Drowning doesn’t look like drowning
Mentioned before that the kid “graduated” his swimming class recently – which means he can do some basic floating and kicking.
Well, when we first got to my buddy’s pad and the boy saw the pool, he was so excited that he cannonballed right into the deep end of the pool.
Luckily for both of us, I had already emptied out my pockets and taken off my shirt so I immediately dived in after him and hauled him out.
He was SUPER upset and wanted to get outta the pool but after a few minutes, calmed down and was back in the pool for a bit.
I’d gotten dressed and was chilling with my friends but kept an eye on him for the remainder of the day.
After a while, we both relaxed and I proceeded to absolutely crush whatever food was offered.
While I was doing this, the kid had climbed on top of a clear banana float. Almost as soon as he got on, he slipped off in the middle of the pool, which was still over his head.
I saw him go under and he exhibited all the classic drowning signs – which, if you don’t know, look nuthin like in the movies.
Here they are, for your edification, alla which the kid displayed perfectly.
- Mouth at water level, bobbing in and out of the water
- Arms out to the side.
- Head tilted back.
- Vertical body
- Gasping for breath.
- NO SOUND!
When someone is drowning, they’re desperately trying to breathe so there’s no chance to yell out, “Help.”
But as soon as I saw that he exhibited all six signs, I dove in after him, fully dressed.
This is what we looked like a few minutes later.

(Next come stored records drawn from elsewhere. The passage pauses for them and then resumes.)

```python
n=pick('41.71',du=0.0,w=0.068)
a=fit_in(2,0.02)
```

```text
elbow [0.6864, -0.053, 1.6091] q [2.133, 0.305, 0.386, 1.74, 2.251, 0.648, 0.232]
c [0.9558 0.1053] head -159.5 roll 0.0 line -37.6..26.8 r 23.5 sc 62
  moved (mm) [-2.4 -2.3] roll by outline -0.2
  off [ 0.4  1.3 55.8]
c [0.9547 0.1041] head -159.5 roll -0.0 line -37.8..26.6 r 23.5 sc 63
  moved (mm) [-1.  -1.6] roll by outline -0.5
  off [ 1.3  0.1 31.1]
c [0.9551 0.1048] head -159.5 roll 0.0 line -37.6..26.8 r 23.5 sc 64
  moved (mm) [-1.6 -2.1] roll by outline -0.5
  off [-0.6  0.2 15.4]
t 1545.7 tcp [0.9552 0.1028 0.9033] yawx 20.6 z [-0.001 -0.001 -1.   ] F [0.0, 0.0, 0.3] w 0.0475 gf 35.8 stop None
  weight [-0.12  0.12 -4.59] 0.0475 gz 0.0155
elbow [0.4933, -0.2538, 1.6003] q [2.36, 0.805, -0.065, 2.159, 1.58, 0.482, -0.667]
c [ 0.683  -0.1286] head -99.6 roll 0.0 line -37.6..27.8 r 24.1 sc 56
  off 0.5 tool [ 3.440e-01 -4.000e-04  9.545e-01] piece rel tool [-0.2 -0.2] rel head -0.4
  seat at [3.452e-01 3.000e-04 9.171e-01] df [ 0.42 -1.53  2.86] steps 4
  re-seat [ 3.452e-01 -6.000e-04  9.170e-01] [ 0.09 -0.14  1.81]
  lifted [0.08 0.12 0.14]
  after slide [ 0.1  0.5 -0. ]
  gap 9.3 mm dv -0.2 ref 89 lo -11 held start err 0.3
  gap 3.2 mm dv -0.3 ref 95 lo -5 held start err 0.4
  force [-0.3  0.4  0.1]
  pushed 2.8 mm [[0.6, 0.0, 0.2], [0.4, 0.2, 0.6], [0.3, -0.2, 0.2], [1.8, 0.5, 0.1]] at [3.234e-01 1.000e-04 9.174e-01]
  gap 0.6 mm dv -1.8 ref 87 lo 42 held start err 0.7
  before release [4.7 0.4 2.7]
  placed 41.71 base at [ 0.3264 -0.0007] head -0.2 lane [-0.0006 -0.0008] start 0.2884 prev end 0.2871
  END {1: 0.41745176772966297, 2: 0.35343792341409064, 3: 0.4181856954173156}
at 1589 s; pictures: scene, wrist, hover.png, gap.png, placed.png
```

The whole process – my assessment and then going in after him – took less than two seconds but it felt like an eternity.
I pulled him out, sputtering, for the second time that day but this time there were no tears or crying.
He simply looked at me and said, “I’m sorry you had to get your shirt wet to save me.”
I wanted to cry. Partly because I’m always terrified of something happening to him, and partly because – goddamn, what a sweet little kid.
He almost drowns for the second time with me and is worried about me messing up a $20 tee-shirt. This is kid is gold.
Me: It’s fine. This my job. I’m here to take care of you.
Him: OK, papa. Thank you.
Me: I love you, kid. Let’s not scare papa like that again, ok?
Think that one of the hallmarks of good friends is that they try their best to make life annoying for you.
Case in point, there was a twisty slide that you can see in the above photo that the kid loved going down.
But, because it was at the deep end of the pool, I had to literally catch him and carry him all Lion-King-like to the shallow end of the pool.
Rick: (to my son) Do you want to go down the slide? Your daddy will catch you.
Me: What? No!
Him: Yay! Slide!
Me: (to Rick) God, I hate you.
Rick: (to son) It’s fun right!?
I did that half a dozen times before Gar’s wife, Wynn, gave him a life vest and I could go back to day-drinking.
He literally spent the next three hours climbing up the ladder, counting down 5-4-3-2-1, and then going down the slide.
When I was a very little kid, I remember my mom in either a pink or white dress and her suddenly jumping into a pool while we were on vacation somewhere.
Turns out that it was my kid sister drowning and my mom sprang into action. There’s nothing quite like a parent’s love for their child, which makes the recent national events in Texas all the more gutting.
In any case, all these years and decades later, and I still remember well when my mom saved my sister.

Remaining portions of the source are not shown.